M = - ( y cos(t y) + 1) = -y cos(t y) - 1

N = (t cos(t y) + 2 y e^y^2)

dM/dy = tysin(ty)-cos(ty)

dN/dt = cos(ty) - tysin(ty)

These are close but not Equivilant either.

@&
The problem in the text was in fact

y ' = - ( y cos(t y) + 1) / (t cos(t y) + 2 y e^y^2).

So the 'close' of your solution, which is correct if the - sign isn't there, become 'is'.

We test the equation to see if it is exact, i.e., of the form

M dy + N dt = 0

with M_t = N_x.

The equation can be rearranged to

(t cos(t y) + 2 y e^(y^2)) dy + (y cos(t y) + 1) dt = 0

so it is of the form M dy + N dt = 0 with

M = t cos(t y) + 2y e^(y^2)

and

N = y cos(t y) + 1

M_t = cos(t y) - y t sin(t y)

and

N_y = cos(t y) - y t sin(t y)

These are equal, so our equation is of the form

dF = 0

with

F_y = t cos(t y) + 2y e^(y^2)

and

F_t = y cos(t y) + 1.

F_y = t cos(t y) + 2y e^(y^2) implies that

F = integral( (t cos(t y) + 2 y e^(y^2) ) dy = -sin(t y) + e^(y^2) + g(t),

where g(t) is our integration constant (y being the variable of integration, any function of t has derivative zero with respect to y and so is constant in this integral).

F_t = y cos(t y) + 1 implies that

F = integral( (y cos(t y) + 1) dt) = -sin(t y) + h(y),

where h(y) is constant with respect to t, the variable of integration.

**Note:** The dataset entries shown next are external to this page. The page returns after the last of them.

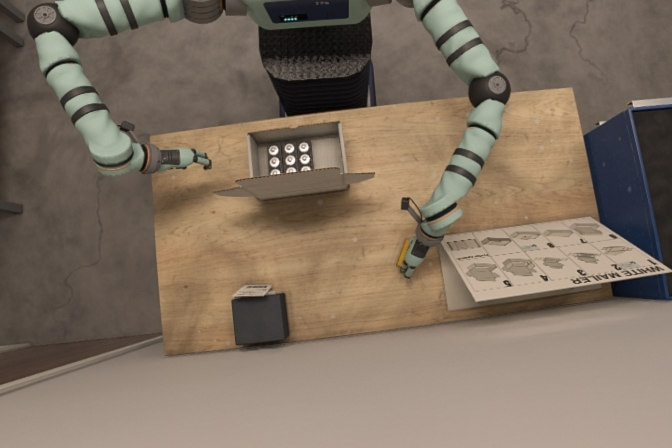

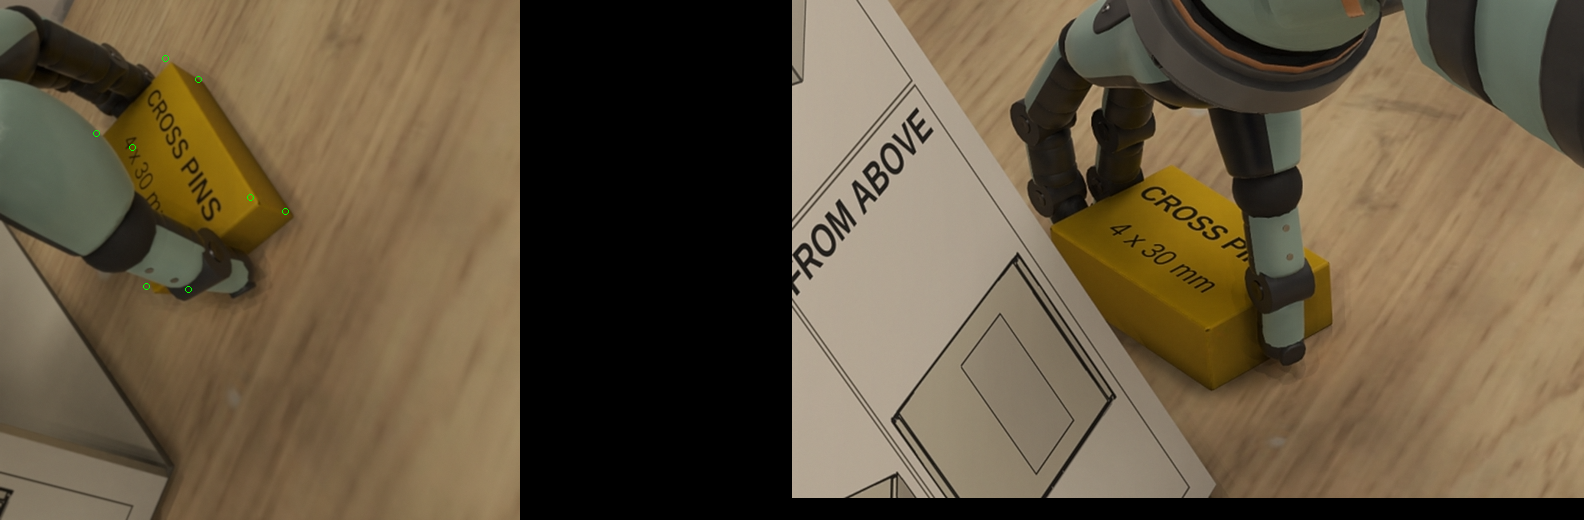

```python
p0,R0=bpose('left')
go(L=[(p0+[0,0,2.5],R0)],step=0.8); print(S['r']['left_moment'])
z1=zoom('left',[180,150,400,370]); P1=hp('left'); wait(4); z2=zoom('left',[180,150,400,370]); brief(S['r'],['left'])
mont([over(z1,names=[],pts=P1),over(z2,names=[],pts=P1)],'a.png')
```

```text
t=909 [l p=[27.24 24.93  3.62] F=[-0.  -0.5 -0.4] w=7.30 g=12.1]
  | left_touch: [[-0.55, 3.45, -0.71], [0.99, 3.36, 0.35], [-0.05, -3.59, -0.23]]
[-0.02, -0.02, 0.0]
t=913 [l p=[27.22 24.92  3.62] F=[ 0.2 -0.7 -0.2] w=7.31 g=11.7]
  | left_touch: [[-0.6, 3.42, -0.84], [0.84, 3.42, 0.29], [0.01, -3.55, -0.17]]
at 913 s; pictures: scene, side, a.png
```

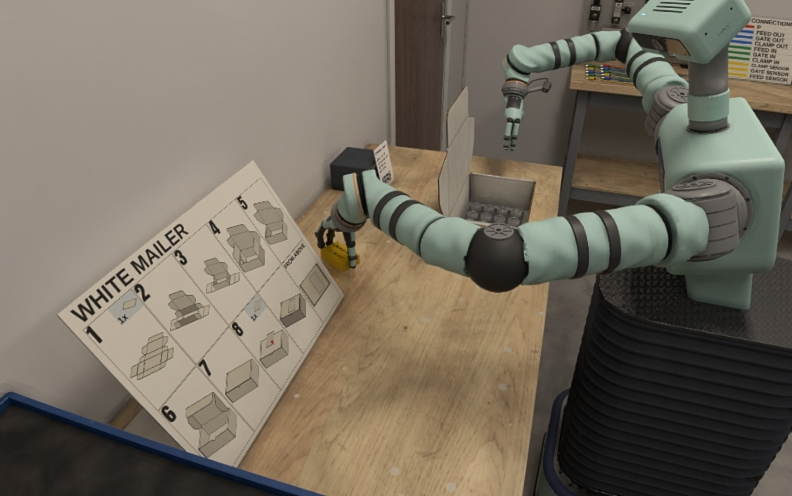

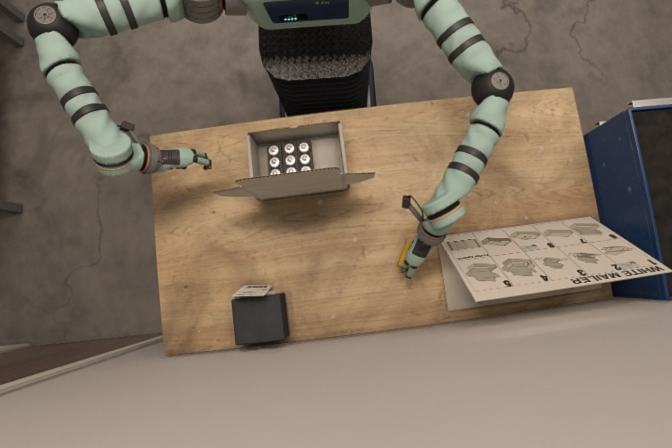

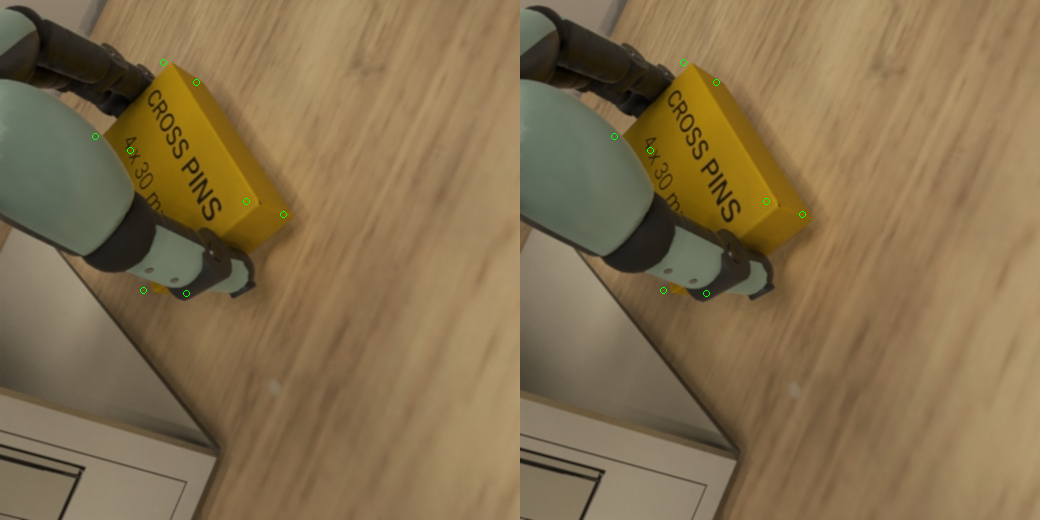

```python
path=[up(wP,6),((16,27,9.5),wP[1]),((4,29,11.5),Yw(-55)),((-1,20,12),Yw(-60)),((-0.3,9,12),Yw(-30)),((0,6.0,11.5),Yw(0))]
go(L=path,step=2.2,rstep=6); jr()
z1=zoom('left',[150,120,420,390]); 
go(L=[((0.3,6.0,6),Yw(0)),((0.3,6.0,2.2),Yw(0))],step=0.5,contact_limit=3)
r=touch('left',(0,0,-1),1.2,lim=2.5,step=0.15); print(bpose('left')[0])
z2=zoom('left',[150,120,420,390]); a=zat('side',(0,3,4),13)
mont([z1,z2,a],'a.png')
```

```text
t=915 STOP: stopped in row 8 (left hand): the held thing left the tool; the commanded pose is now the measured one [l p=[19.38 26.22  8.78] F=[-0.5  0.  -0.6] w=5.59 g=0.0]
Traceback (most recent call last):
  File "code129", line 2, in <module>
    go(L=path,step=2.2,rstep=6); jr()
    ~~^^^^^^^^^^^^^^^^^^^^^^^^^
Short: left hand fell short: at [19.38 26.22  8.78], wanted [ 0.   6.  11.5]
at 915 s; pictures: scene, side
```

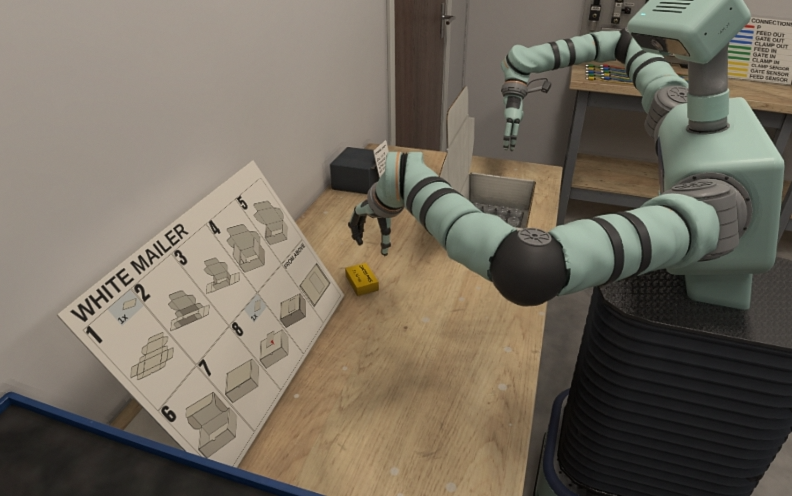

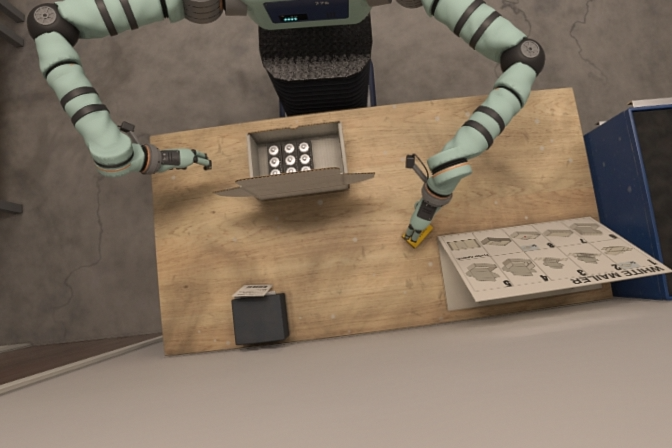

If h(y) = e^(y^2) and g(t) = 0, our result is

F = -sin(t y) + e^(y^2) .

dF = 0 means that

F = c,

where c is constant, so

-sin(t y) + e^(y^2) = c.

The initial condition is that y(0) = pi, so we have

-sin(0) + e^(pi^2) = c

and c = e^(pi^2).

Our implicit solution is therefore given by the equation

-sin(t y) + e^(y^2) = e^(pi^2).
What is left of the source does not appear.